Internally displaced people (IDPs) in Arakan State have called on Myanmar’s military regime to lift travel bans on local and international nongovernmental organisations.
IDPs are going hungry, with lack of access to healthcare services due to the junta’s travel ban and other restrictions further pushing displaced populations into desperate straits.
While the regime no longer supplies food for IDPs in Arakan State, on September 15 it ordered international agencies to halt operations in six of the state’s townships.
“It is not acceptable to force IDPs to return home, and to restrict UN and other agencies supplying IDPs. The military council should help people in trouble,” the manager of Nyaung Chaung IDP camp in Kyauktaw told DMG.
The regime has stopped providing rice supplies to IDPs since March, and currently IDPs have to rely on a monthly allowance of 18,000 kyats per person provided by the World Food Programme (WFP), and are thus going hungry, said an official from a displacement camp opened at the industrial zone in Ponnagyun Township.
“I want to ask the military council to resume rice supplies. One need not wonder if the 18,000 kyats provided by the WFP is enough. And IDPs barely have jobs. They are facing serious hardship. Some have had to sell their belongings, and those who have nothing to sell have to borrow money from others just to survive,” said the official.
The regime has also blockaded roads and waterways in Arakan State’s Rathedaung, Maungdaw and Buthidaung townships amid renewed fighting. Strict security checks and other restrictions have been severely disrupting commodity flows, while pushing up food prices — with IDPs bearing the brunt, said a volunteer from Rathedaung.
“The military must open routes. Locals have difficulty buying food.
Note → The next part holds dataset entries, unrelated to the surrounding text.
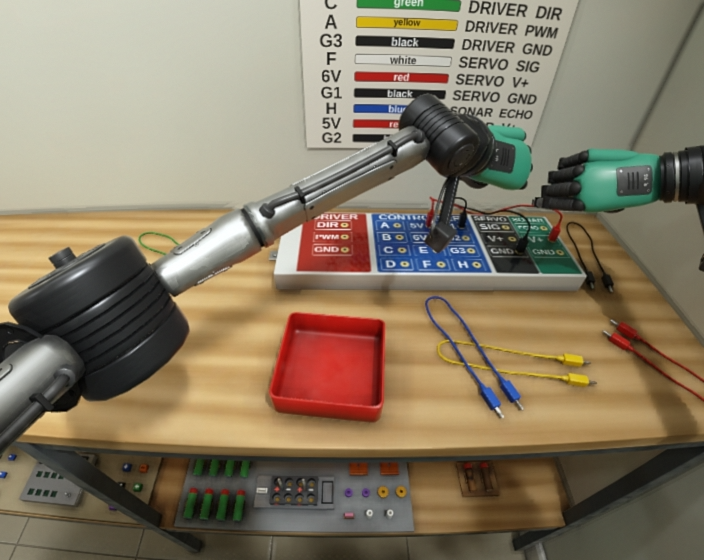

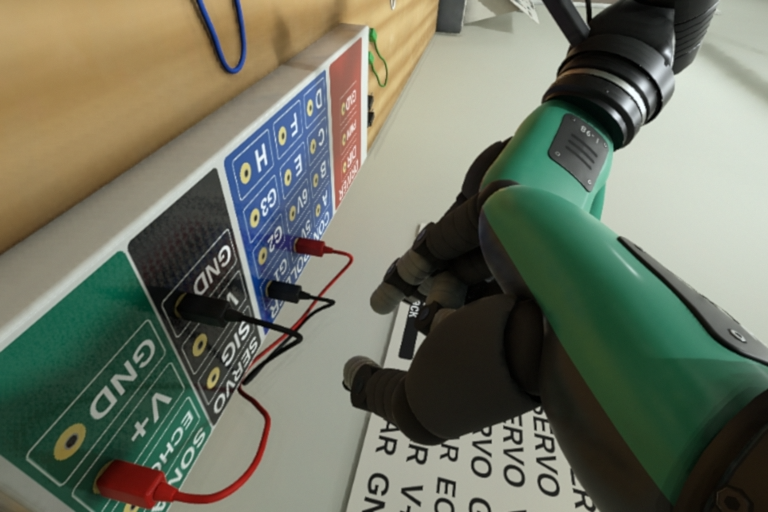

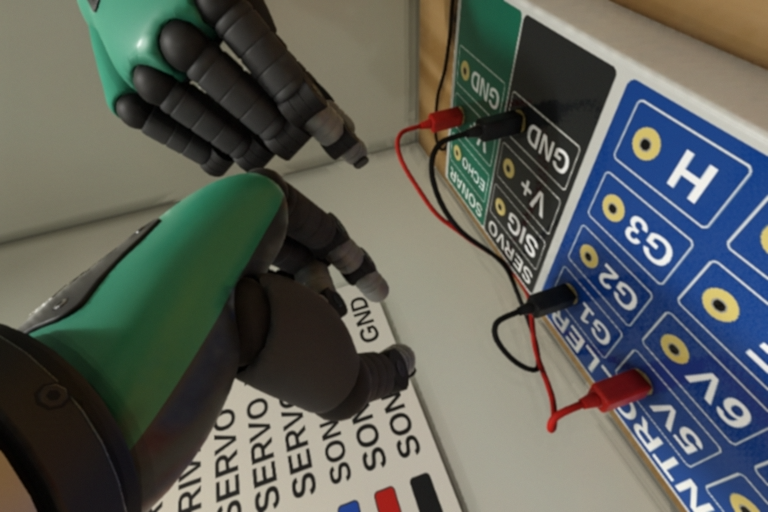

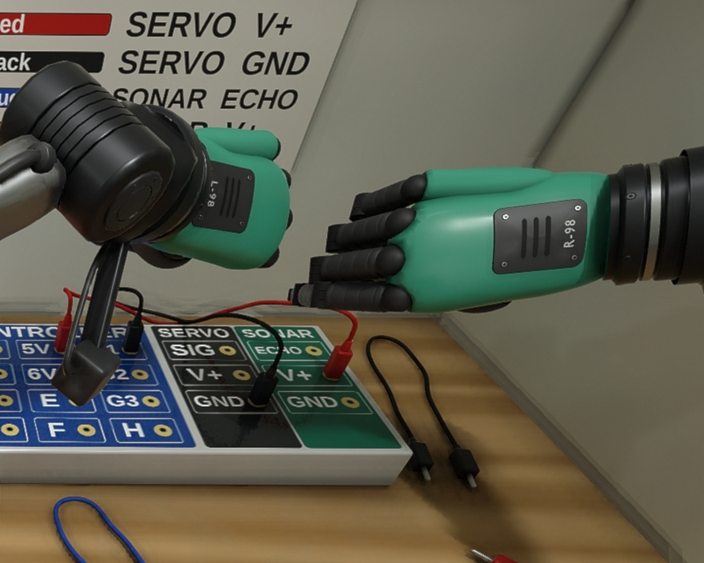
And everyone knows food prices are soaring,” he said. “Patients as well as pregnant women have difficulties receiving healthcare because of the travel restrictions.”
At the same time, the regime has restricted the activities of local civil society organisations in Arakan State and in some cases has arrested or attempted to arrest those helping IDPs.
“[The Myanmar military] has issued arrest warrants for philanthropists for alleged incitement,” said Buddhist monk Ashin Thabarwa Nadi, who is assisting IDPs. “Some philanthropists are kept under surveillance, though the military has not issued arrest warrants for them. When people are in trouble in a country, the ultimate responsibility falls on the government to help them. The fact that civil society organisations are helping IDPs is volunteering for the government.”
More than 17,000 people have been displaced by the fighting between Myanmar’s military and the Arakan Army since August in Arakan State and neighbouring Chin State’s Paletwa Township, according to the United Nations Office for the Coordination of Humanitarian Affairs.
Nearly 77,000 people displaced by previous fighting between the military and Arakan Army from late 2018 to November 2020 remain at displacement camps, said the Nyan Lin Thit research organisation on September 27.
“Limits on the movement of people and interference in humanitarian activities, including travel restrictions, expanded checkpoints and roadblocks, have further compounded the already difficult living conditions for affected and displaced people across [Arakan] state,” said the UN Office for the Coordination of Humanitarian Affairs in a statement on October 4.